快適運転のために
あえて歩く??
シニアの交通事故で多いのが、体力低下からくる「ブレーキ踏み込みの弱さ」です。
要するに、足腰が弱くなっているのに、自分自身がそのことを自覚していないことからくるミスです。加齢・老齢のために肉体的な機能が低下したり、基礎体力が落ちるのは仕方のないことです。しかし、適度な運動により、その低下・減退速度を遅くしたり、筋力を強化したりすることは可能です。
そこで、あえて提言したいのが、「快適運転のための歩行訓練」です。
昭和天皇は、「活力の歩行」として、万歩計をつけて毎日7000歩以上歩くことを日課にされていました。それもあって長寿を実現できたのだといいます。人間は歩けなくなる(=足腰が弱る)のが一番老化を感じるようです。
車があるから、多少足腰が弱くなっても大丈夫、ではなく、「車を安全で快適に乗りこなしたいからこそ、足腰を鍛えなければならない」のです。
足腰がどうでもよくて車が運転できるのであれば、プロのレーサーたちは、ジムやトラックで体を鍛えたりせず、毎日毎日車の運転だけしていればいいわけですよね。彼らはレースのない日には、高速運転や耐久レースのために、どんなアスリートよりも過酷な運動を自分に課しているのです。

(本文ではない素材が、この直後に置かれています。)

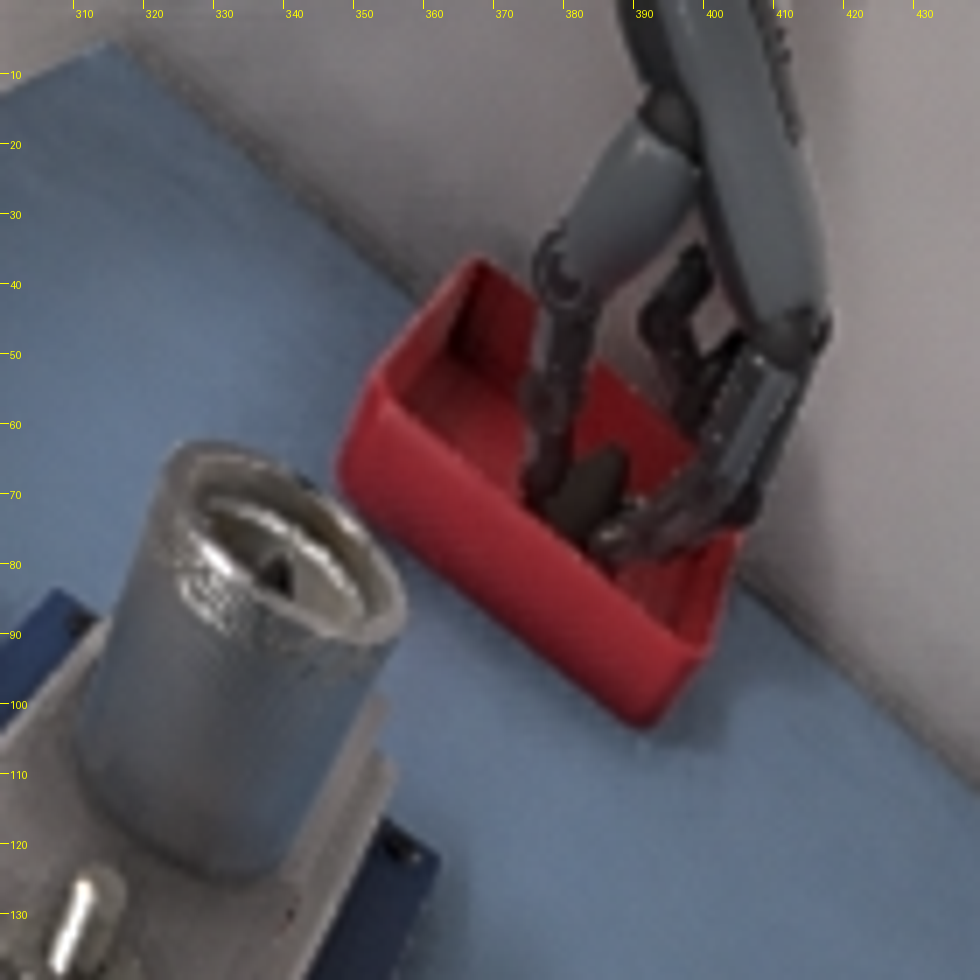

若年の健常者ですら、ひと月もまったく運動しないと、脚の筋肉は約20〜30%低下します。
高齢になるほど、筋力低下は顕著になります。少しずつでも日々の鍛錬が重要なのです。
朝晩、通勤や買い物のついでに、普段は電車で行くところを歩くだけでもいい。エスカレーターやエレベーターでなく階段を使うでもいいです。
気づくところから「歩く」を取り入れてみましょう。